RENTON, Wash – Seahawks cornerback Shaquill Griffin turned 25 last month and is still playing on his rookie contract.
An example for those who say that the NFL stands for “Not For Long,” Griffin is something of a grizzled veteran as he begins his fourth season.
Consider that of the 79 players on the team’s roster, only seven have been with the Seahawks continuously longer than Griffin, who arrived as a third-round draft pick in 2017.
Now to the question that hovers over Griffin as he begins his third year as the team’s starting left cornerback – how long will he be able to stay?
Griffin will make $2.133 million in 2020 in the final season of his four-year rookie contract, getting a boost of about $1.4 million in the offseason from the league’s proven performance bonus escalator.
It will take a lot more than that to keep him beyond this year, especially if he turns in another season like he did in 2019. He showed significant improvement playing the pivotal left cornerback spot for a second year and earned the right to play in his first Pro Bowl.
But as is always the case in the NFL, Griffin is far from the only key Seahawks player facing contract uncertainty as the season begins.
Others who can be free agents following the season include fellow cornerback Quinton Dunbar, who was available in a trade with Washington in March for a fifth-round pick in large part because he wanted a new contract he wasn’t going to get anytime soon.

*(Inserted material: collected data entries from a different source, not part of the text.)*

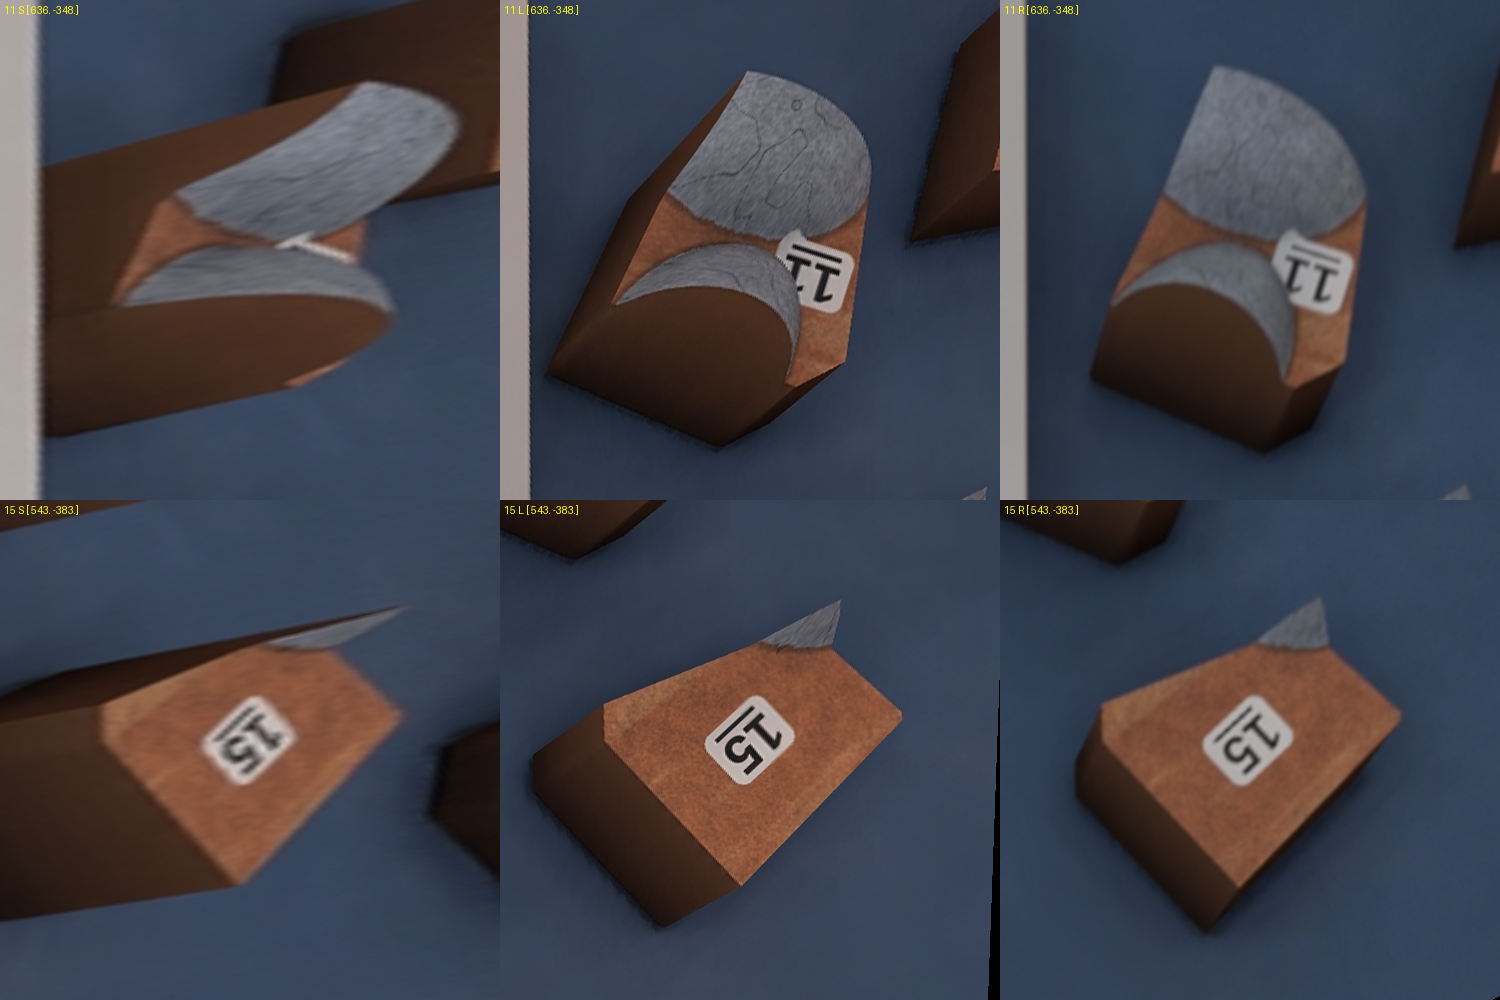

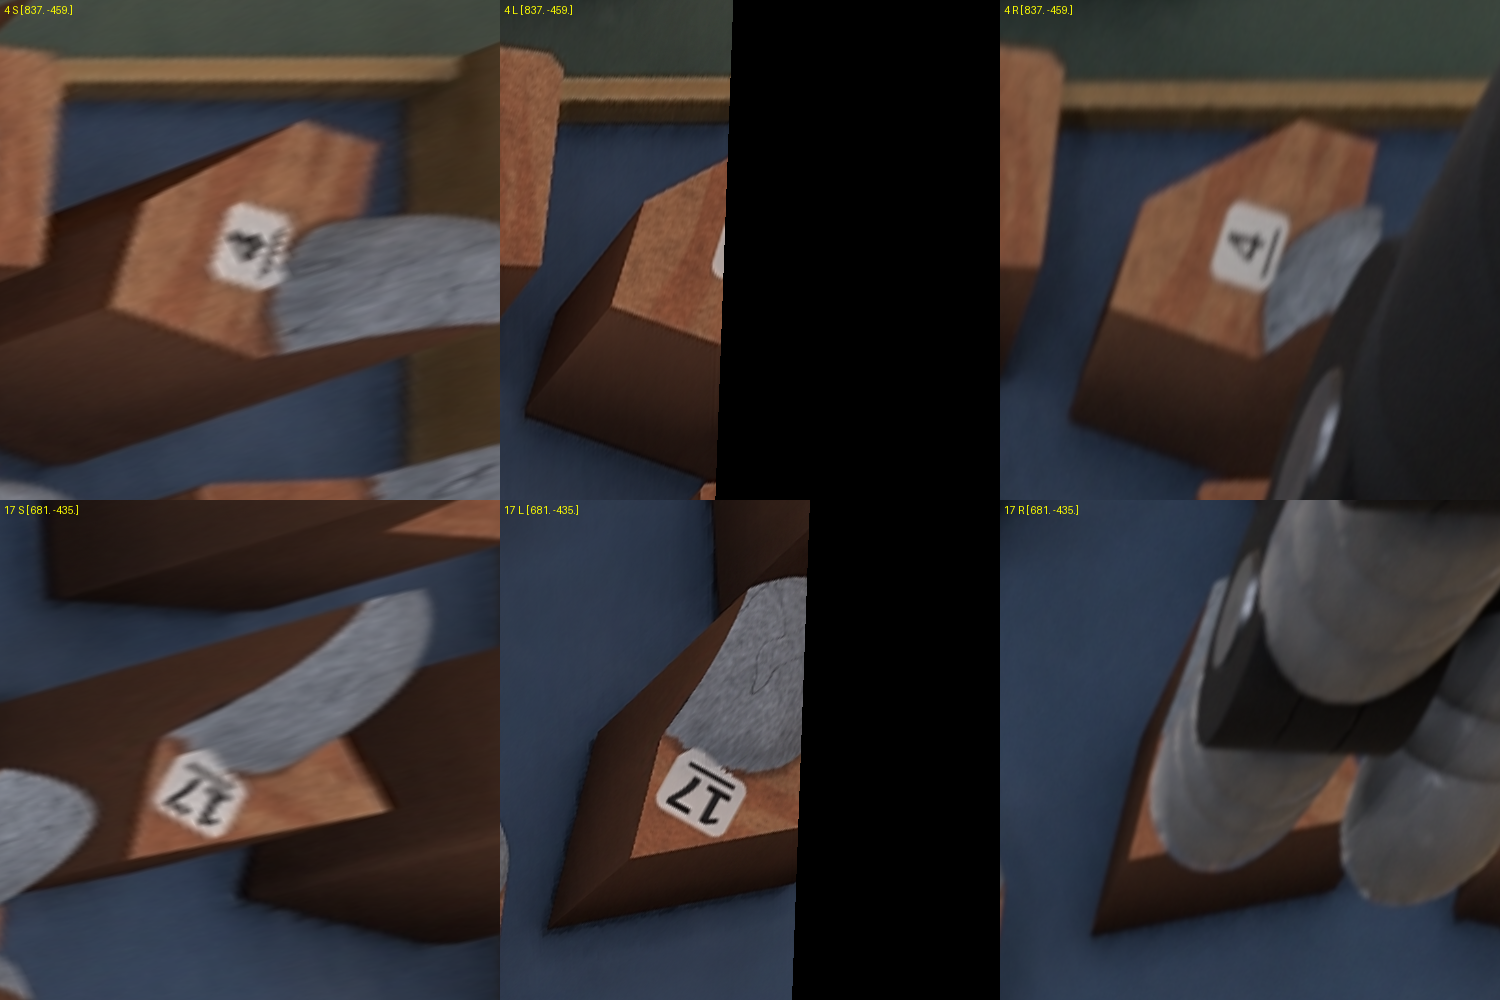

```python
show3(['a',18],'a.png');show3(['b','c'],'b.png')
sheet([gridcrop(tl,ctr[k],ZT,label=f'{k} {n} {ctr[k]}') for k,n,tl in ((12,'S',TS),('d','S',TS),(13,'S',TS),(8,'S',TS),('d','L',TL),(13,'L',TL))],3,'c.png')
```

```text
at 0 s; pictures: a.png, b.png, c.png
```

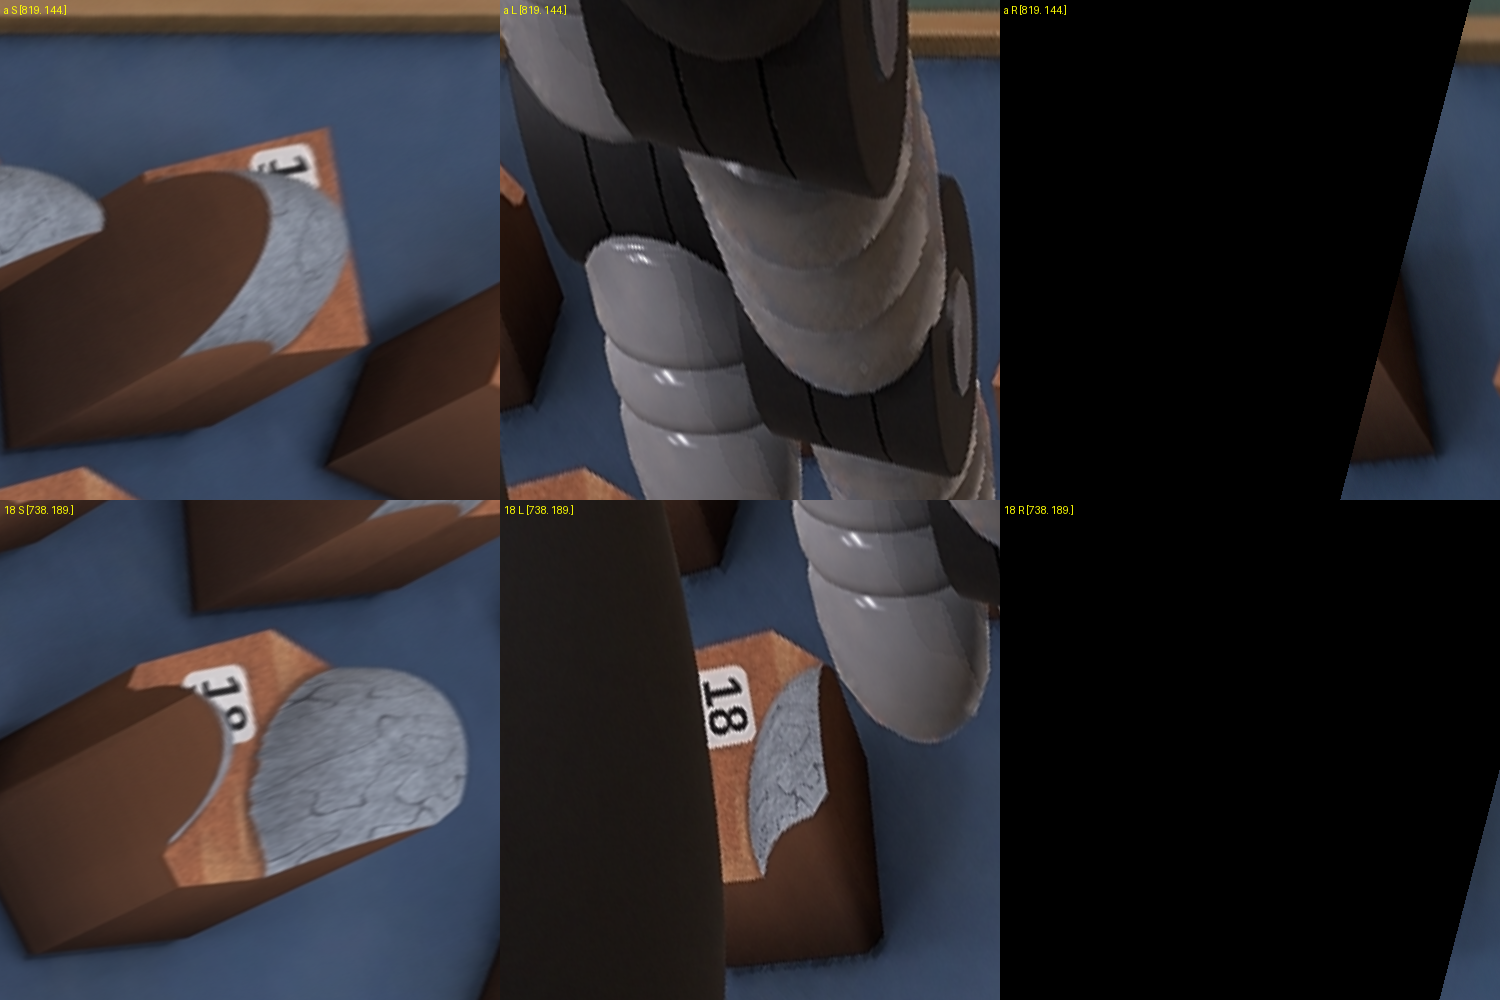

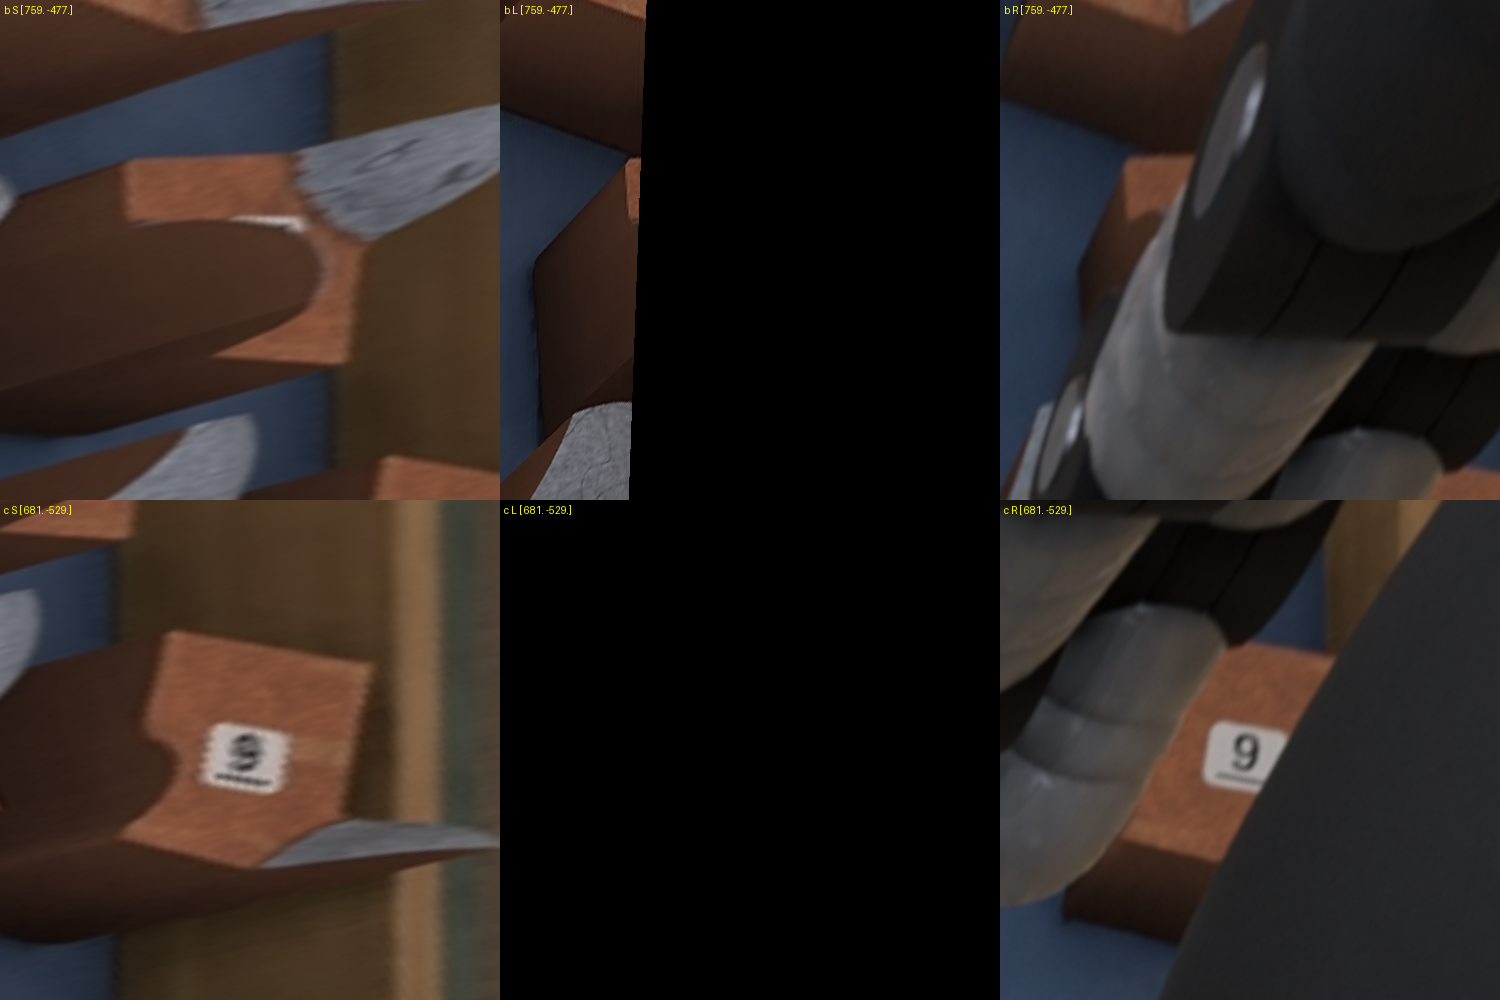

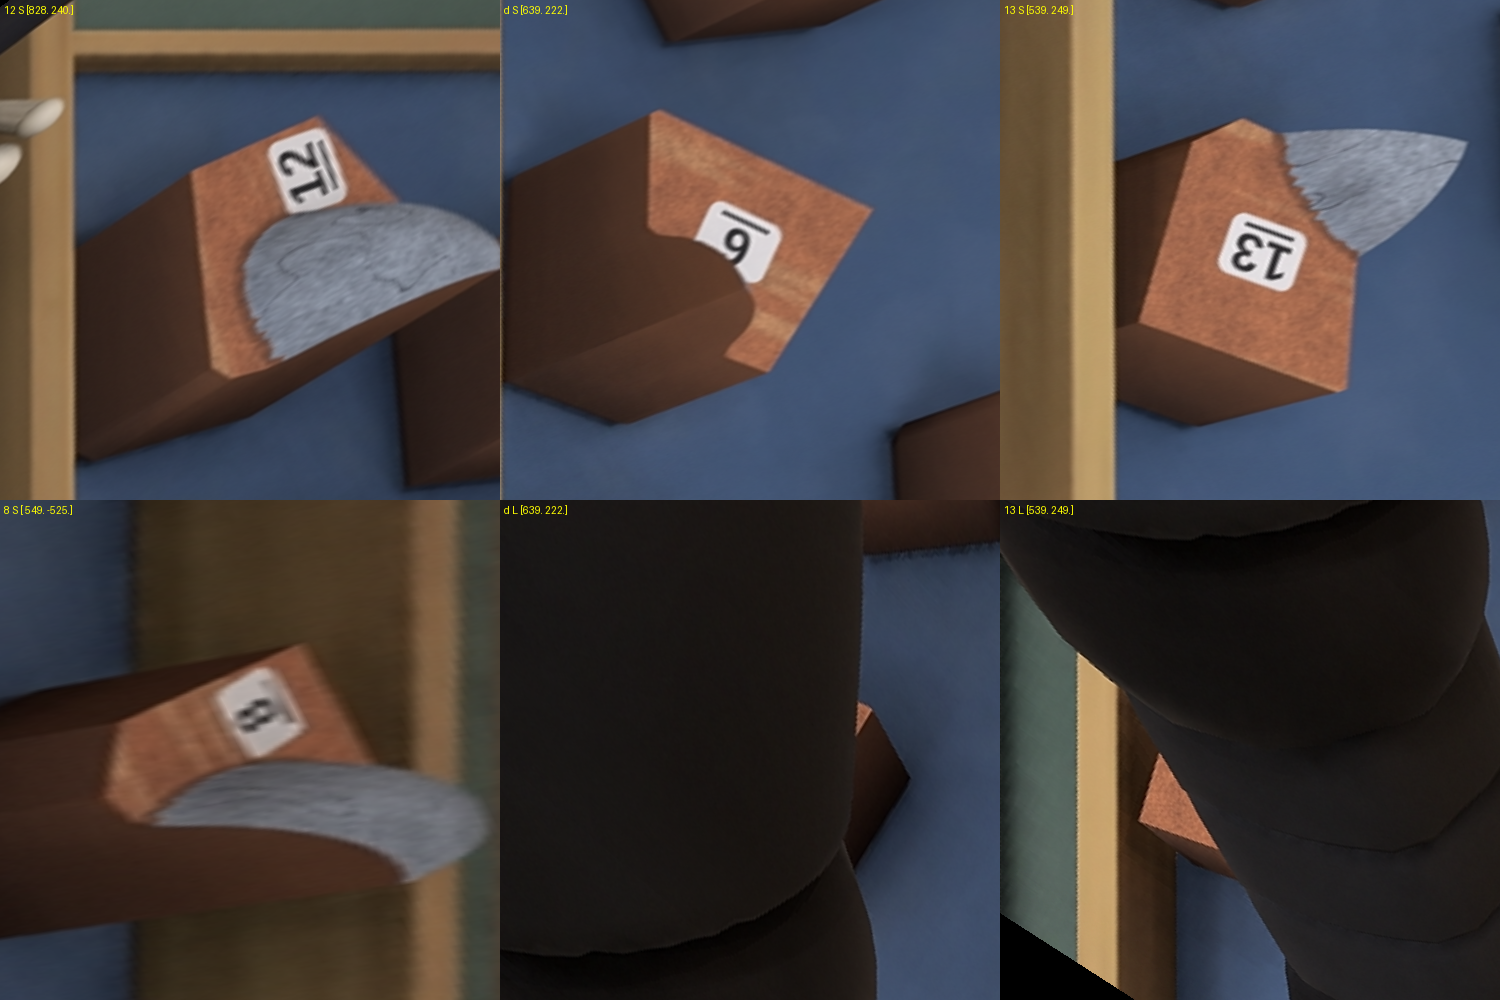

The Seahawks have to manage their salary cap now knowing that at some point in the next year or so they will have to give Jamal Adams a contract that could make him the highest-paid safety in the NFL before his deal runs out following the 2021 season (at least, that’s the assumption since it’s hard to figure they would give up two first-round picks and not keep Adams for the long term).
Free safety Quandre Diggs has just two years left on his deal.
Keeping all four members of a secondary that on paper has the look of one that could be among the best in the NFL for the long haul won’t be easy.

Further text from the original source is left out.